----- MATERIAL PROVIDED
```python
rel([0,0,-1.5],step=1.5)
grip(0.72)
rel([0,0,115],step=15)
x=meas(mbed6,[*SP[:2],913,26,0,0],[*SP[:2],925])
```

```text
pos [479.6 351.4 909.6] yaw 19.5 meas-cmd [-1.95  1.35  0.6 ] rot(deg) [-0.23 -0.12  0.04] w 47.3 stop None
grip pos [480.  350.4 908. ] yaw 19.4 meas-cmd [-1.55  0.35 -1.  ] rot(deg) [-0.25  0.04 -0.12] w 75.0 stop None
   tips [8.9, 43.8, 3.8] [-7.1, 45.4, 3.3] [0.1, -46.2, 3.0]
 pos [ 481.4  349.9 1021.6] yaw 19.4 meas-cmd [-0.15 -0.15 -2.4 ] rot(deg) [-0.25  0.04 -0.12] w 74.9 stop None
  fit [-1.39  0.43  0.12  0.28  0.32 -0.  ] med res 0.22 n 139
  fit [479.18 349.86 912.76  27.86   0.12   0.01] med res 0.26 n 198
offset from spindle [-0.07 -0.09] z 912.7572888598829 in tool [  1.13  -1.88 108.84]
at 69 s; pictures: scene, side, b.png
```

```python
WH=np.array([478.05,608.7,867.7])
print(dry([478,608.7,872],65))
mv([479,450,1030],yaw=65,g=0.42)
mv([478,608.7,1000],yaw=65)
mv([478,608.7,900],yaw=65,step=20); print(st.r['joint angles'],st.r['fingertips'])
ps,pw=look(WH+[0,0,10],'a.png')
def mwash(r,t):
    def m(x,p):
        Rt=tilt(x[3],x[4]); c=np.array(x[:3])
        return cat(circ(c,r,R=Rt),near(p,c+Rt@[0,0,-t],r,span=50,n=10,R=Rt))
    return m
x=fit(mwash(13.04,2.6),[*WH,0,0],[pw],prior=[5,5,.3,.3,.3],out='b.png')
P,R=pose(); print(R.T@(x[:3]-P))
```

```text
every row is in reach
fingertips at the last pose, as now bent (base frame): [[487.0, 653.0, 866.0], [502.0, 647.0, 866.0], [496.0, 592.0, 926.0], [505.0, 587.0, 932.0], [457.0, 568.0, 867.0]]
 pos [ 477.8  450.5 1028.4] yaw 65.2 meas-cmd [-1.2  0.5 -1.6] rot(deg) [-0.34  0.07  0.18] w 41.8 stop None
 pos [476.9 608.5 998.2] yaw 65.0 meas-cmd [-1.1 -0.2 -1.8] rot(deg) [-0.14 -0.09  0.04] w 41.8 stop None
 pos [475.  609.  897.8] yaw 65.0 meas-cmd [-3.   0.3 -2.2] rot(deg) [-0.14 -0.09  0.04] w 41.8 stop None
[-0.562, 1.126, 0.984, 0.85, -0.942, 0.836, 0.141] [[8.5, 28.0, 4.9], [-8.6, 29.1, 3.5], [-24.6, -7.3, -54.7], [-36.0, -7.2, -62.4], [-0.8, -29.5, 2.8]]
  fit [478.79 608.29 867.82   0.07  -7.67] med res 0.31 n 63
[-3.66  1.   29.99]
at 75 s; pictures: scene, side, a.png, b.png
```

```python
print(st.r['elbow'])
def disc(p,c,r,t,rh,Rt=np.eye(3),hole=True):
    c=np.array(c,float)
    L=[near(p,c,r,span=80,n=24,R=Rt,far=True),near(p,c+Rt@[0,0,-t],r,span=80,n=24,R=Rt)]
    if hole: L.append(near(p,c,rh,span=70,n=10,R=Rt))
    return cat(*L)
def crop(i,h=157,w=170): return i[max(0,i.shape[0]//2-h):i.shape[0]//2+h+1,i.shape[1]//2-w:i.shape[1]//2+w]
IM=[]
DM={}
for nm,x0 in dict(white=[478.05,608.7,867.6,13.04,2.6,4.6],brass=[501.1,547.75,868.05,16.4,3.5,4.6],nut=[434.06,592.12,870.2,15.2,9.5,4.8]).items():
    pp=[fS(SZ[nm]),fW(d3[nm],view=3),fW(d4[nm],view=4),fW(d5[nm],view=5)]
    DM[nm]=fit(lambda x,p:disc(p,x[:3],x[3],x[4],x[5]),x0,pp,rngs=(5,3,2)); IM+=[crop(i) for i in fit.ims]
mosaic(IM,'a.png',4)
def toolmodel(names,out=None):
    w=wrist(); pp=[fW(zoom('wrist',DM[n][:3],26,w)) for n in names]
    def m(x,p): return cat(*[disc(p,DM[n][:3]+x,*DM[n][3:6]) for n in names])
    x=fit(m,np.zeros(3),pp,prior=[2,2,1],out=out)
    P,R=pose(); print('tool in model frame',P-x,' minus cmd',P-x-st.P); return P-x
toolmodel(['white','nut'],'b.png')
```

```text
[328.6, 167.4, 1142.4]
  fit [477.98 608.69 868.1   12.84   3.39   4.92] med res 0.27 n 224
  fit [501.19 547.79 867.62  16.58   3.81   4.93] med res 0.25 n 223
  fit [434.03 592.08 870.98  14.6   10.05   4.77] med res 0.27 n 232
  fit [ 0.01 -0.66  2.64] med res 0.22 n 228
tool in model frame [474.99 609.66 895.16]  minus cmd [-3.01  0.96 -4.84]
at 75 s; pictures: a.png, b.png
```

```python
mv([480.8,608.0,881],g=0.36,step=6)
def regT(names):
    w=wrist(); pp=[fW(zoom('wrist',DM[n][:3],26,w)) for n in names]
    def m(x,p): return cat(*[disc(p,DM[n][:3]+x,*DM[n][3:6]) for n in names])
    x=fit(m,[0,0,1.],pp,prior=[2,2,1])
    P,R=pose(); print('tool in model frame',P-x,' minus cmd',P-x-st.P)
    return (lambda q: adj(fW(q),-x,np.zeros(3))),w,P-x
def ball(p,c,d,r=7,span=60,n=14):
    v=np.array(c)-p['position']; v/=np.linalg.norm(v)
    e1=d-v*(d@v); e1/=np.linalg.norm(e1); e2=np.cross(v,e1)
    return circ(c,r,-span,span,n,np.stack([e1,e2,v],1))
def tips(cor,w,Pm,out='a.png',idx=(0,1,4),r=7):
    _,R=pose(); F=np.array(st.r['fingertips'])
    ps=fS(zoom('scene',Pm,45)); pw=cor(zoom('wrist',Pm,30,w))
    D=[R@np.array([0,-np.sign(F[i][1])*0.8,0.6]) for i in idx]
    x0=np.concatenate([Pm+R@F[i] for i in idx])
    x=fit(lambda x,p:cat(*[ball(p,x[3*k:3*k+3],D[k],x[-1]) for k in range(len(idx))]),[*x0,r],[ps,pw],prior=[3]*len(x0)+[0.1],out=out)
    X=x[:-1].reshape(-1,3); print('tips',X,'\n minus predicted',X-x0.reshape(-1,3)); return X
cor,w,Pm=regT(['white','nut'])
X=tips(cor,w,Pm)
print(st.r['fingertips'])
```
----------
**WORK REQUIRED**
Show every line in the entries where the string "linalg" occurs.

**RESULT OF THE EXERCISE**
    v=np.array(c)-p['position']; v/=np.linalg.norm(v)
    e1=d-v*(d@v); e1/=np.linalg.norm(e1); e2=np.cross(v,e1)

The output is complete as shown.